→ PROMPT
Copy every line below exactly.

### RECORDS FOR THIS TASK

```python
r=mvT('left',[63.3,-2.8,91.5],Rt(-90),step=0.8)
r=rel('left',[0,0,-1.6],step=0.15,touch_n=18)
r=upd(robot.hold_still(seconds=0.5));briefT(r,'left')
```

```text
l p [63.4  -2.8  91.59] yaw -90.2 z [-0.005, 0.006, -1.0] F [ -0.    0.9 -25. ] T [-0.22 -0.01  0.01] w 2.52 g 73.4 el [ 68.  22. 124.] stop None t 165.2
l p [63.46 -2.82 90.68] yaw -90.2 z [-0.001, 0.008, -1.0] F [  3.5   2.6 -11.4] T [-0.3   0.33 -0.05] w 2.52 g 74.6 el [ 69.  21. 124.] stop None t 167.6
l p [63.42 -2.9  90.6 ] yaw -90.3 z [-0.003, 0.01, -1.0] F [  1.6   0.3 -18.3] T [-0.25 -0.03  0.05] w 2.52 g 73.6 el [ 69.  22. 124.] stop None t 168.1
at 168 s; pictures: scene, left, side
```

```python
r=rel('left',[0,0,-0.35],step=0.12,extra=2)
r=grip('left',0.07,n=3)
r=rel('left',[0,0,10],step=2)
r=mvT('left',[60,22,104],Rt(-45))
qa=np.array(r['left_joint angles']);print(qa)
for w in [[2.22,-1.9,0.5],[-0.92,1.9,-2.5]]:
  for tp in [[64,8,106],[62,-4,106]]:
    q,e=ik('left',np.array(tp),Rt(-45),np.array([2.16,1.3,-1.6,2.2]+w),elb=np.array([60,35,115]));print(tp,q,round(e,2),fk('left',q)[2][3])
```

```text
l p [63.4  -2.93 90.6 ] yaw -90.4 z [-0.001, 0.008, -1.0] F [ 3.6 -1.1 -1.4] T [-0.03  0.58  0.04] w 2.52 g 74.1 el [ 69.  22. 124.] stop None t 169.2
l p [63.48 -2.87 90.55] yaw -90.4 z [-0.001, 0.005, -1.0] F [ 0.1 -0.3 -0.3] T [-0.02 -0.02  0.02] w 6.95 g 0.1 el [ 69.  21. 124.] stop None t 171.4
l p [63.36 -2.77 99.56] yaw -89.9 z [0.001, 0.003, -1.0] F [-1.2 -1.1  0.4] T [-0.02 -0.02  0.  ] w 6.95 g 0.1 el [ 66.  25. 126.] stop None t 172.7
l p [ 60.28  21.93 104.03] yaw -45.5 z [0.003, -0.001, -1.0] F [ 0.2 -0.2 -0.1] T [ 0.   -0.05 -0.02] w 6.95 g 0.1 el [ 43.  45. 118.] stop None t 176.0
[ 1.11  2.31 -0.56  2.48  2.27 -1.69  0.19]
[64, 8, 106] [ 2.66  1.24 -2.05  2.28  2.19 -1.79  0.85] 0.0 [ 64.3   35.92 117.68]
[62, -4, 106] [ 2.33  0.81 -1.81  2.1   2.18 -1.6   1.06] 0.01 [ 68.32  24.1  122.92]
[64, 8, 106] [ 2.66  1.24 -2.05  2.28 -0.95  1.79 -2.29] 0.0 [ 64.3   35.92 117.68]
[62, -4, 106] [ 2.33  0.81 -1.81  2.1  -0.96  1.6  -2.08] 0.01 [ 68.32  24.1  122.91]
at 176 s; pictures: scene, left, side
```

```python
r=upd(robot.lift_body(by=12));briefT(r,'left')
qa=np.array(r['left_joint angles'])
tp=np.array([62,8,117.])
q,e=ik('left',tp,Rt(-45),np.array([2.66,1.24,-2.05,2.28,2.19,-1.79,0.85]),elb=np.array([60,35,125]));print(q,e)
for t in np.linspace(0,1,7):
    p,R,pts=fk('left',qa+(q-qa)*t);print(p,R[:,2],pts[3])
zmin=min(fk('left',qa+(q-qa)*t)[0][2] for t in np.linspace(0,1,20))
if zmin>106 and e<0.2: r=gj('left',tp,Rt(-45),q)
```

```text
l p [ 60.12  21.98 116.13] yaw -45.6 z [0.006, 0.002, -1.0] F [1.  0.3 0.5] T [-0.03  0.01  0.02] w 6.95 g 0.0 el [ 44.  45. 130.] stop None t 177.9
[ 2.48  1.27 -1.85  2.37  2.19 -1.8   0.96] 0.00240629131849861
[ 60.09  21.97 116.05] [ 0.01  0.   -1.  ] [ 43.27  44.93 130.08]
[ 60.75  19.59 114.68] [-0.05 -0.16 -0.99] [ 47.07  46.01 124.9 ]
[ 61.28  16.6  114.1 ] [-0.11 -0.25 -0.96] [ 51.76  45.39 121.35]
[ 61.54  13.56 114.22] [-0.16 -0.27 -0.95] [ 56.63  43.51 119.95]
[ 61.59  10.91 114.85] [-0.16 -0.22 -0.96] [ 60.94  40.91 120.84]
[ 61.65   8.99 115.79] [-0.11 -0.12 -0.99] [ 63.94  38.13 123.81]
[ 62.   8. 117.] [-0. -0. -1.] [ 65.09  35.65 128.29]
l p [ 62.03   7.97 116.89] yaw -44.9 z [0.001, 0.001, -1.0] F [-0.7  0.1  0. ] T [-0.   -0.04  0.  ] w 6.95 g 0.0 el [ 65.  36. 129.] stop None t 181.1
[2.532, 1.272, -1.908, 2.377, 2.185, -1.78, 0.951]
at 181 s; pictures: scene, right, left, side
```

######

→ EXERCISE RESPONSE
```python
r=mvT('left',[63.3,-2.8,91.5],Rt(-90),step=0.8)
r=rel('left',[0,0,-1.6],step=0.15,touch_n=18)
r=upd(robot.hold_still(seconds=0.5));briefT(r,'left')
```

```text
l p [63.4  -2.8  91.59] yaw -90.2 z [-0.005, 0.006, -1.0] F [ -0.    0.9 -25. ] T [-0.22 -0.01  0.01] w 2.52 g 73.4 el [ 68.  22. 124.] stop None t 165.2
l p [63.46 -2.82 90.68] yaw -90.2 z [-0.001, 0.008, -1.0] F [  3.5   2.6 -11.4] T [-0.3   0.33 -0.05] w 2.52 g 74.6 el [ 69.  21. 124.] stop None t 167.6
l p [63.42 -2.9  90.6 ] yaw -90.3 z [-0.003, 0.01, -1.0] F [  1.6   0.3 -18.3] T [-0.25 -0.03  0.05] w 2.52 g 73.6 el [ 69.  22. 124.] stop None t 168.1
at 168 s; pictures: scene, left, side
```

```python
r=rel('left',[0,0,-0.35],step=0.12,extra=2)
r=grip('left',0.07,n=3)
r=rel('left',[0,0,10],step=2)
r=mvT('left',[60,22,104],Rt(-45))
qa=np.array(r['left_joint angles']);print(qa)
for w in [[2.22,-1.9,0.5],[-0.92,1.9,-2.5]]:
  for tp in [[64,8,106],[62,-4,106]]:
    q,e=ik('left',np.array(tp),Rt(-45),np.array([2.16,1.3,-1.6,2.2]+w),elb=np.array([60,35,115]));print(tp,q,round(e,2),fk('left',q)[2][3])
```

```text
l p [63.4  -2.93 90.6 ] yaw -90.4 z [-0.001, 0.008, -1.0] F [ 3.6 -1.1 -1.4] T [-0.03  0.58  0.04] w 2.52 g 74.1 el [ 69.  22. 124.] stop None t 169.2
l p [63.48 -2.87 90.55] yaw -90.4 z [-0.001, 0.005, -1.0] F [ 0.1 -0.3 -0.3] T [-0.02 -0.02  0.02] w 6.95 g 0.1 el [ 69.  21. 124.] stop None t 171.4
l p [63.36 -2.77 99.56] yaw -89.9 z [0.001, 0.003, -1.0] F [-1.2 -1.1  0.4] T [-0.02 -0.02  0.  ] w 6.95 g 0.1 el [ 66.  25. 126.] stop None t 172.7
l p [ 60.28  21.93 104.03] yaw -45.5 z [0.003, -0.001, -1.0] F [ 0.2 -0.2 -0.1] T [ 0.   -0.05 -0.02] w 6.95 g 0.1 el [ 43.  45. 118.] stop None t 176.0
[ 1.11  2.31 -0.56  2.48  2.27 -1.69  0.19]
[64, 8, 106] [ 2.66  1.24 -2.05  2.28  2.19 -1.79  0.85] 0.0 [ 64.3   35.92 117.68]
[62, -4, 106] [ 2.33  0.81 -1.81  2.1   2.18 -1.6   1.06] 0.01 [ 68.32  24.1  122.92]
[64, 8, 106] [ 2.66  1.24 -2.05  2.28 -0.95  1.79 -2.29] 0.0 [ 64.3   35.92 117.68]
[62, -4, 106] [ 2.33  0.81 -1.81  2.1  -0.96  1.6  -2.08] 0.01 [ 68.32  24.1  122.91]
at 176 s; pictures: scene, left, side
```

```python
r=upd(robot.lift_body(by=12));briefT(r,'left')
qa=np.array(r['left_joint angles'])
tp=np.array([62,8,117.])
q,e=ik('left',tp,Rt(-45),np.array([2.66,1.24,-2.05,2.28,2.19,-1.79,0.85]),elb=np.array([60,35,125]));print(q,e)
for t in np.linspace(0,1,7):
    p,R,pts=fk('left',qa+(q-qa)*t);print(p,R[:,2],pts[3])
zmin=min(fk('left',qa+(q-qa)*t)[0][2] for t in np.linspace(0,1,20))
if zmin>106 and e<0.2: r=gj('left',tp,Rt(-45),q)
```

```text
l p [ 60.12  21.98 116.13] yaw -45.6 z [0.006, 0.002, -1.0] F [1.  0.3 0.5] T [-0.03  0.01  0.02] w 6.95 g 0.0 el [ 44.  45. 130.] stop None t 177.9
[ 2.48  1.27 -1.85  2.37  2.19 -1.8   0.96] 0.00240629131849861
[ 60.09  21.97 116.05] [ 0.01  0.   -1.  ] [ 43.27  44.93 130.08]
[ 60.75  19.59 114.68] [-0.05 -0.16 -0.99] [ 47.07  46.01 124.9 ]
[ 61.28  16.6  114.1 ] [-0.11 -0.25 -0.96] [ 51.76  45.39 121.35]
[ 61.54  13.56 114.22] [-0.16 -0.27 -0.95] [ 56.63  43.51 119.95]
[ 61.59  10.91 114.85] [-0.16 -0.22 -0.96] [ 60.94  40.91 120.84]
[ 61.65   8.99 115.79] [-0.11 -0.12 -0.99] [ 63.94  38.13 123.81]
[ 62.   8. 117.] [-0. -0. -1.] [ 65.09  35.65 128.29]
l p [ 62.03   7.97 116.89] yaw -44.9 z [0.001, 0.001, -1.0] F [-0.7  0.1  0. ] T [-0.   -0.04  0.  ] w 6.95 g 0.0 el [ 65.  36. 129.] stop None t 181.1
[2.532, 1.272, -1.908, 2.377, 2.185, -1.78, 0.951]
at 181 s; pictures: scene, right, left, side
```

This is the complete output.